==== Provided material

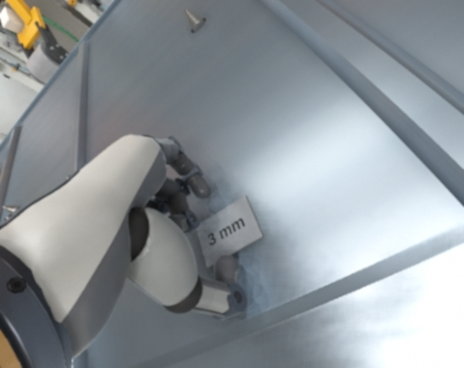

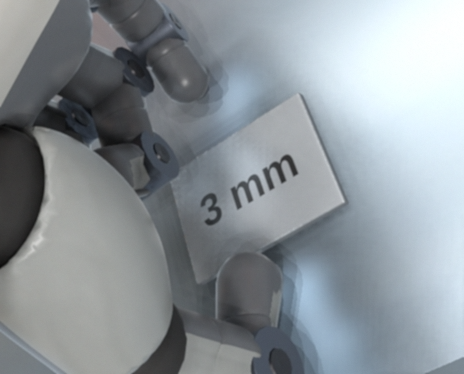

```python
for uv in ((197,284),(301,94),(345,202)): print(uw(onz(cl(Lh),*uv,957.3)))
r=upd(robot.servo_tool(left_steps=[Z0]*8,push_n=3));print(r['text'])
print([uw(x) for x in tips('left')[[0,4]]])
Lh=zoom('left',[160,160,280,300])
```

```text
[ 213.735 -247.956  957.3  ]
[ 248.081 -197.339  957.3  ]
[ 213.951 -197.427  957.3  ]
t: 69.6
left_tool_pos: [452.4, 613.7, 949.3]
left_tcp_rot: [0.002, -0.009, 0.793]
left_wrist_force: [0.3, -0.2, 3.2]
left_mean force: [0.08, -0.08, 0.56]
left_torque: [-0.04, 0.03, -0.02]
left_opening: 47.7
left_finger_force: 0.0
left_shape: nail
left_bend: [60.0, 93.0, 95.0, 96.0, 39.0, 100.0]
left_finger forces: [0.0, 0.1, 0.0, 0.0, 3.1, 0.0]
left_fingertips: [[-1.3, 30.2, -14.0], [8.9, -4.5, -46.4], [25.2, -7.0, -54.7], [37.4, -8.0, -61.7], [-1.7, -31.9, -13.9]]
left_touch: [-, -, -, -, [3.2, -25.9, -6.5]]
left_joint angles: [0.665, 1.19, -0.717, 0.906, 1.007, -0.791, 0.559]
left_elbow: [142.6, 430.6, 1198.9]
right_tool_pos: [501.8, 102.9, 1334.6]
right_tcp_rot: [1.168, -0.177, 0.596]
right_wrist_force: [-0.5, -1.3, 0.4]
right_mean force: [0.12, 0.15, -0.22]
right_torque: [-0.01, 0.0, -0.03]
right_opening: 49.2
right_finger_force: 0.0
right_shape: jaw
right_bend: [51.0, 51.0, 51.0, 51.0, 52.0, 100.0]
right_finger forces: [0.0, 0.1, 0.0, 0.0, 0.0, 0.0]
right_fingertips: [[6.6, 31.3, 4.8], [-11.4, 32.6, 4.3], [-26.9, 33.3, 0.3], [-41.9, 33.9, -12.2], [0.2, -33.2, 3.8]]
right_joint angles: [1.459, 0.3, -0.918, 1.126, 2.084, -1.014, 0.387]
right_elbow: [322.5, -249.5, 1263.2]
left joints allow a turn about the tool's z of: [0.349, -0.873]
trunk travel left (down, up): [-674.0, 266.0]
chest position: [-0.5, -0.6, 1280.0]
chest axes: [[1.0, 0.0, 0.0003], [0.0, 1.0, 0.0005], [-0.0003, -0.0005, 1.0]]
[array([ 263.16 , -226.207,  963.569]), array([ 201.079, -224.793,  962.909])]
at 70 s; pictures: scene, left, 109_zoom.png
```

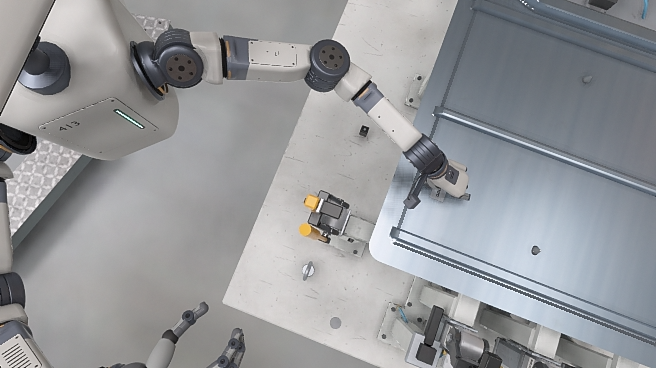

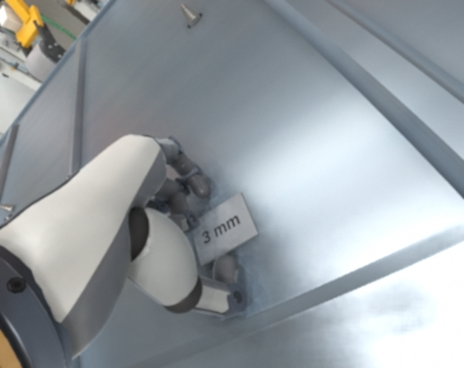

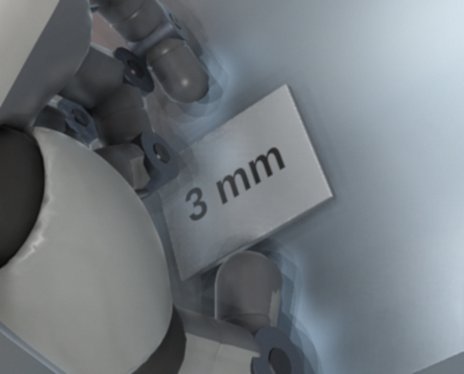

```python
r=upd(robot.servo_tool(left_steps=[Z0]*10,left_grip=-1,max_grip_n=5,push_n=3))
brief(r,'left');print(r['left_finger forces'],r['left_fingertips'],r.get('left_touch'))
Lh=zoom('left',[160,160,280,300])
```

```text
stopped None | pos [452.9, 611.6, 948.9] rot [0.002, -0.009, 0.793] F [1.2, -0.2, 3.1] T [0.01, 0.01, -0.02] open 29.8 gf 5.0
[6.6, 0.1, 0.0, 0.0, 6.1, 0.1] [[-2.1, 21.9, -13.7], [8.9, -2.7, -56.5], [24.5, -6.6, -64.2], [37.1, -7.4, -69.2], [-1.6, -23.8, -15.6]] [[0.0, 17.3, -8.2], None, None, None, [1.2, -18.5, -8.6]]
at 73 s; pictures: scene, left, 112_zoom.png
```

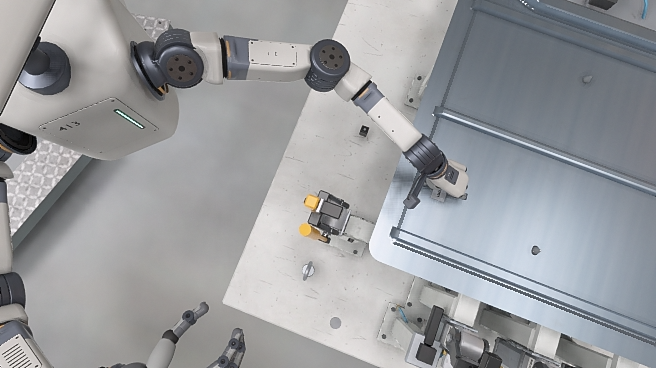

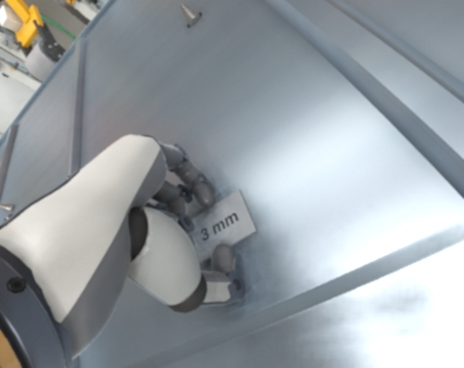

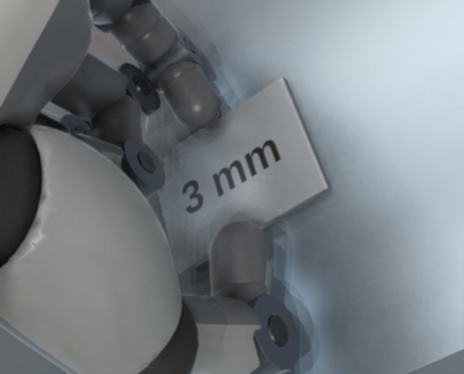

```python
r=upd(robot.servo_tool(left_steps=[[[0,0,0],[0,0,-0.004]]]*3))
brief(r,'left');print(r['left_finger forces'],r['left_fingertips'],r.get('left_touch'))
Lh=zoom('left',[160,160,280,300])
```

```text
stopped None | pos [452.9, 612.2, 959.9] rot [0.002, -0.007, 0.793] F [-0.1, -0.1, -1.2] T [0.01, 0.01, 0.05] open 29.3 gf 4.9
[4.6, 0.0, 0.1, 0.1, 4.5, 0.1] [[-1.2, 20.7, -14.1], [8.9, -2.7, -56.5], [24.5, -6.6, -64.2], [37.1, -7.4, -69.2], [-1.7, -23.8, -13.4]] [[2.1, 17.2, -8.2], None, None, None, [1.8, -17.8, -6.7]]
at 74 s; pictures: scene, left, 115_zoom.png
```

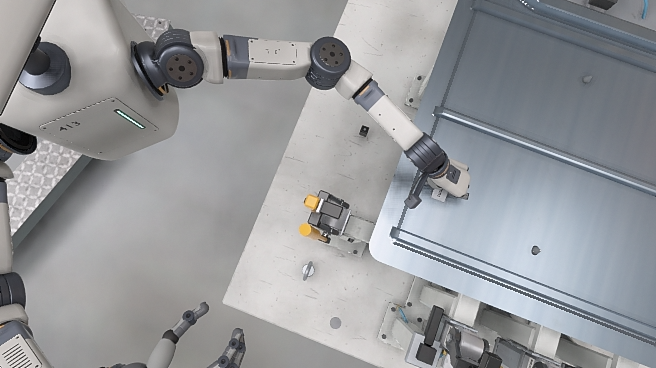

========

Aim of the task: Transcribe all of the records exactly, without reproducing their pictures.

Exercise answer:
```python
for uv in ((197,284),(301,94),(345,202)): print(uw(onz(cl(Lh),*uv,957.3)))
r=upd(robot.servo_tool(left_steps=[Z0]*8,push_n=3));print(r['text'])
print([uw(x) for x in tips('left')[[0,4]]])
Lh=zoom('left',[160,160,280,300])
```

```text
[ 213.735 -247.956  957.3  ]
[ 248.081 -197.339  957.3  ]
[ 213.951 -197.427  957.3  ]
t: 69.6
left_tool_pos: [452.4, 613.7, 949.3]
left_tcp_rot: [0.002, -0.009, 0.793]
left_wrist_force: [0.3, -0.2, 3.2]
left_mean force: [0.08, -0.08, 0.56]
left_torque: [-0.04, 0.03, -0.02]
left_opening: 47.7
left_finger_force: 0.0
left_shape: nail
left_bend: [60.0, 93.0, 95.0, 96.0, 39.0, 100.0]
left_finger forces: [0.0, 0.1, 0.0, 0.0, 3.1, 0.0]
left_fingertips: [[-1.3, 30.2, -14.0], [8.9, -4.5, -46.4], [25.2, -7.0, -54.7], [37.4, -8.0, -61.7], [-1.7, -31.9, -13.9]]
left_touch: [-, -, -, -, [3.2, -25.9, -6.5]]
left_joint angles: [0.665, 1.19, -0.717, 0.906, 1.007, -0.791, 0.559]
left_elbow: [142.6, 430.6, 1198.9]
right_tool_pos: [501.8, 102.9, 1334.6]
right_tcp_rot: [1.168, -0.177, 0.596]
right_wrist_force: [-0.5, -1.3, 0.4]
right_mean force: [0.12, 0.15, -0.22]
right_torque: [-0.01, 0.0, -0.03]
right_opening: 49.2
right_finger_force: 0.0
right_shape: jaw
right_bend: [51.0, 51.0, 51.0, 51.0, 52.0, 100.0]
right_finger forces: [0.0, 0.1, 0.0, 0.0, 0.0, 0.0]
right_fingertips: [[6.6, 31.3, 4.8], [-11.4, 32.6, 4.3], [-26.9, 33.3, 0.3], [-41.9, 33.9, -12.2], [0.2, -33.2, 3.8]]
right_joint angles: [1.459, 0.3, -0.918, 1.126, 2.084, -1.014, 0.387]
right_elbow: [322.5, -249.5, 1263.2]
left joints allow a turn about the tool's z of: [0.349, -0.873]
trunk travel left (down, up): [-674.0, 266.0]
chest position: [-0.5, -0.6, 1280.0]
chest axes: [[1.0, 0.0, 0.0003], [0.0, 1.0, 0.0005], [-0.0003, -0.0005, 1.0]]
[array([ 263.16 , -226.207,  963.569]), array([ 201.079, -224.793,  962.909])]
at 70 s; pictures: scene, left, 109_zoom.png
```




```python
r=upd(robot.servo_tool(left_steps=[Z0]*10,left_grip=-1,max_grip_n=5,push_n=3))
brief(r,'left');print(r['left_finger forces'],r['left_fingertips'],r.get('left_touch'))
Lh=zoom('left',[160,160,280,300])
```

```text
stopped None | pos [452.9, 611.6, 948.9] rot [0.002, -0.009, 0.793] F [1.2, -0.2, 3.1] T [0.01, 0.01, -0.02] open 29.8 gf 5.0
[6.6, 0.1, 0.0, 0.0, 6.1, 0.1] [[-2.1, 21.9, -13.7], [8.9, -2.7, -56.5], [24.5, -6.6, -64.2], [37.1, -7.4, -69.2], [-1.6, -23.8, -15.6]] [[0.0, 17.3, -8.2], None, None, None, [1.2, -18.5, -8.6]]
at 73 s; pictures: scene, left, 112_zoom.png
```




```python
r=upd(robot.servo_tool(left_steps=[[[0,0,0],[0,0,-0.004]]]*3))
brief(r,'left');print(r['left_finger forces'],r['left_fingertips'],r.get('left_touch'))
Lh=zoom('left',[160,160,280,300])
```

```text
stopped None | pos [452.9, 612.2, 959.9] rot [0.002, -0.007, 0.793] F [-0.1, -0.1, -1.2] T [0.01, 0.01, 0.05] open 29.3 gf 4.9
[4.6, 0.0, 0.1, 0.1, 4.5, 0.1] [[-1.2, 20.7, -14.1], [8.9, -2.7, -56.5], [24.5, -6.6, -64.2], [37.1, -7.4, -69.2], [-1.7, -23.8, -13.4]] [[2.1, 17.2, -8.2], None, None, None, [1.8, -17.8, -6.7]]
at 74 s; pictures: scene, left, 115_zoom.png
```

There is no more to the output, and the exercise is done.